Было видно, что женщины старались сохранить дом в презентабельном виде, но работы было слишком много даже для троих, не то что для двоих. Дом выглядел так, словно был готов вот-вот рассыпаться.
– Только осторожно. Боюсь, если ты взгромоздишься на крышу, даже стены могут не выстоять.

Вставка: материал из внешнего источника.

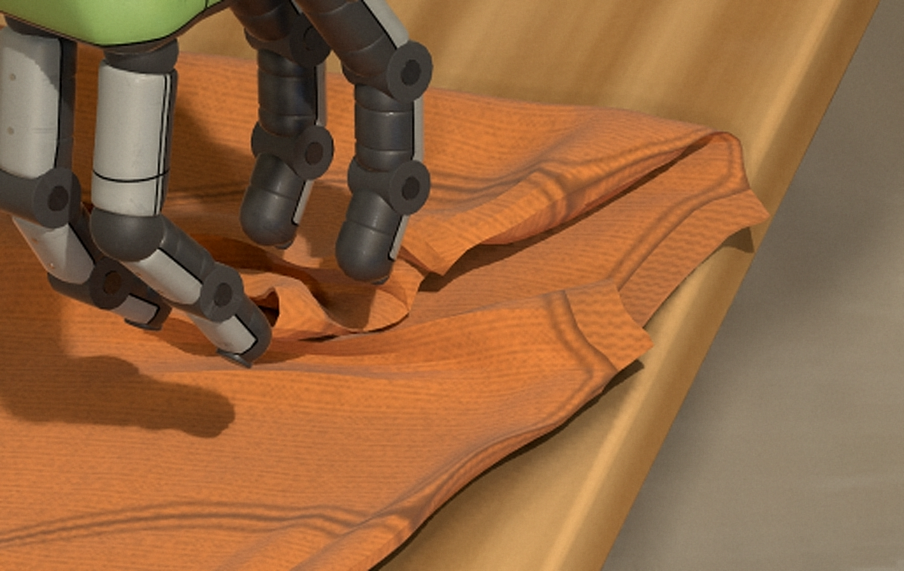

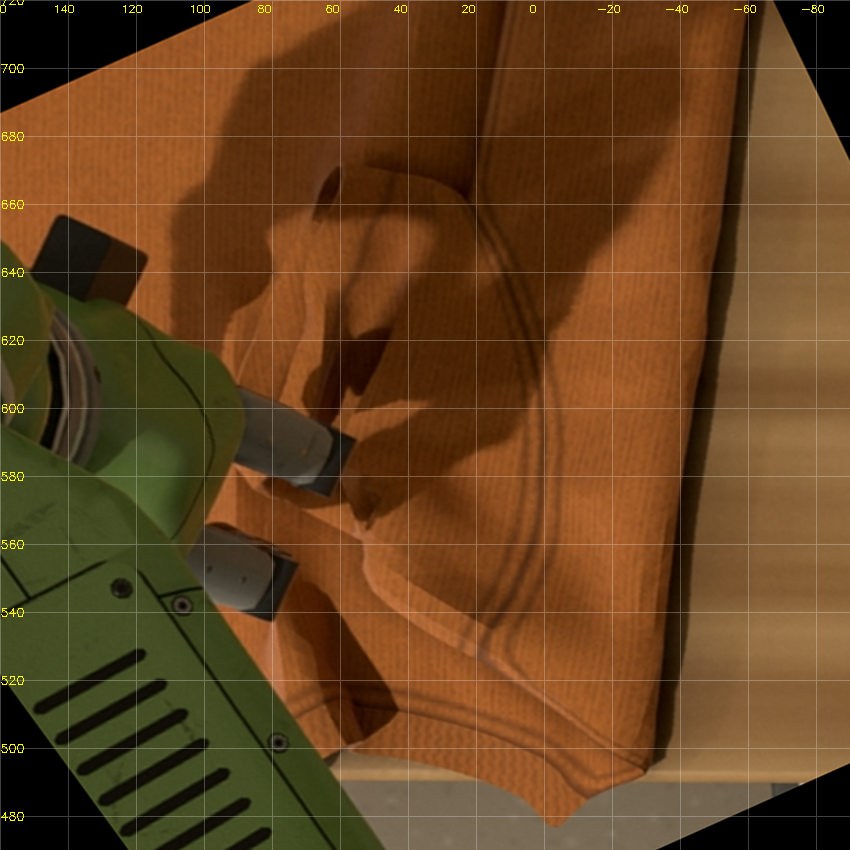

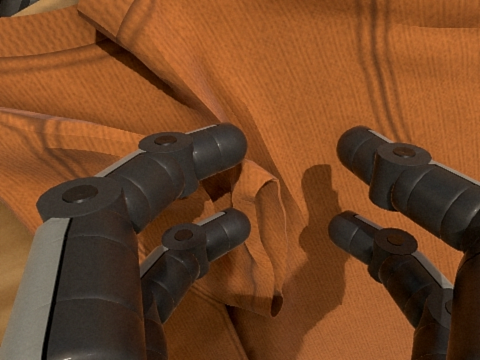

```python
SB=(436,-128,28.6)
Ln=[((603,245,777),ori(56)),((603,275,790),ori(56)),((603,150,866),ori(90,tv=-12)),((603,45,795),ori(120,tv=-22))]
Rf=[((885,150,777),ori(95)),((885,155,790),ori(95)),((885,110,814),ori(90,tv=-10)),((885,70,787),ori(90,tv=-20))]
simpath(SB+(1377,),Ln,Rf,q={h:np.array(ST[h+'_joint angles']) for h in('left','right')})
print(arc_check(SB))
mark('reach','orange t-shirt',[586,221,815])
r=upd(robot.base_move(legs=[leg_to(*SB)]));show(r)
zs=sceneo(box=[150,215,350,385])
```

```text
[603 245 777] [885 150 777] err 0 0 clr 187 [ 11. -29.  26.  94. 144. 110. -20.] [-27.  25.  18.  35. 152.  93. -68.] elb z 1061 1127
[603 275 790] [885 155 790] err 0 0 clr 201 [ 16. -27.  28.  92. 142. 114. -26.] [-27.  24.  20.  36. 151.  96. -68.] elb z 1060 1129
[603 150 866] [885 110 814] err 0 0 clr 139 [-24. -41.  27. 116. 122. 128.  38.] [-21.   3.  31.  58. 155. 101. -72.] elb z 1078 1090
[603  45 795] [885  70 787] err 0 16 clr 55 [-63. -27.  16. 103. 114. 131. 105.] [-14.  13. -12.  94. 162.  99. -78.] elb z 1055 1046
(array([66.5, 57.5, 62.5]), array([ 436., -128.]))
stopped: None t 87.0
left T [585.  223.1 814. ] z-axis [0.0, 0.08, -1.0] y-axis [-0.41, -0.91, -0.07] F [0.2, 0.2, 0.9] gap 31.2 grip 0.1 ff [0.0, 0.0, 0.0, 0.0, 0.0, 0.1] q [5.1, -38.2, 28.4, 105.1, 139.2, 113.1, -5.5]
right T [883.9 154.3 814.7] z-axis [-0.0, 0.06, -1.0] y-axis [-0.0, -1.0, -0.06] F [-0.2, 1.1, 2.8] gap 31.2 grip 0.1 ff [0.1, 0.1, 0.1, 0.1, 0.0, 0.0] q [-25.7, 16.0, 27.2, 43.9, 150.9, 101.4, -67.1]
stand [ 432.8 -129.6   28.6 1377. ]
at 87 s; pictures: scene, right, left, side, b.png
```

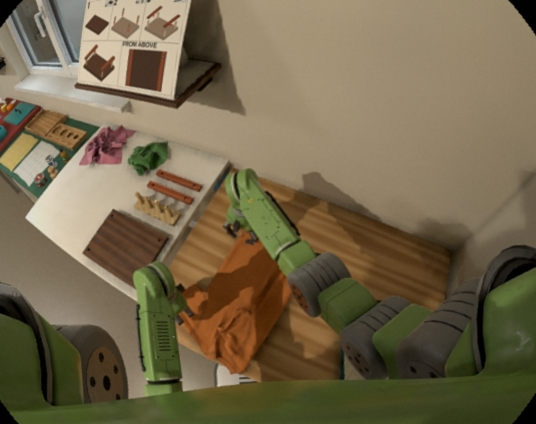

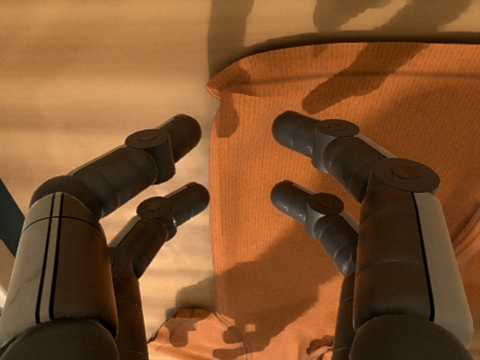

– Не удивлюсь. Ладно, пожалуй, схожу сперва взгляну на стадо. Я слышал, цены на шерсть нынче такие, что лучше не бывает, со всеми этими новыми фабриками. Где наши овечки – там, в долине наверху?
Май беспомощно взглянула на мать, а Лидди как-то странно скривила лицо, и Броуд ощутил, как ужас лег на него всей своей тяжестью.
– В чем дело? – непослушными губами вымолвил он.
– Гуннар… У нас больше нет стада.
– Что?!
– Я хотела сперва дать тебе выспаться, прежде чем взваливать на тебя все эти заботы. – Вздох, всколыхнувший все тело Лидди, казалось, исходил прямо из подошв ее изношенных туфель. – Лорд Ишер огородил нашу долину. Сказал, нам больше нельзя пасти там овец.
Броуд с трудом понимал, о чем она говорит.
– Это же общинная земля! Там всегда все пасли.
– Все переменилось. Королевский указ. Сейчас это повсюду происходит, в соседней долине то же самое… Так что нам пришлось продать ему стадо.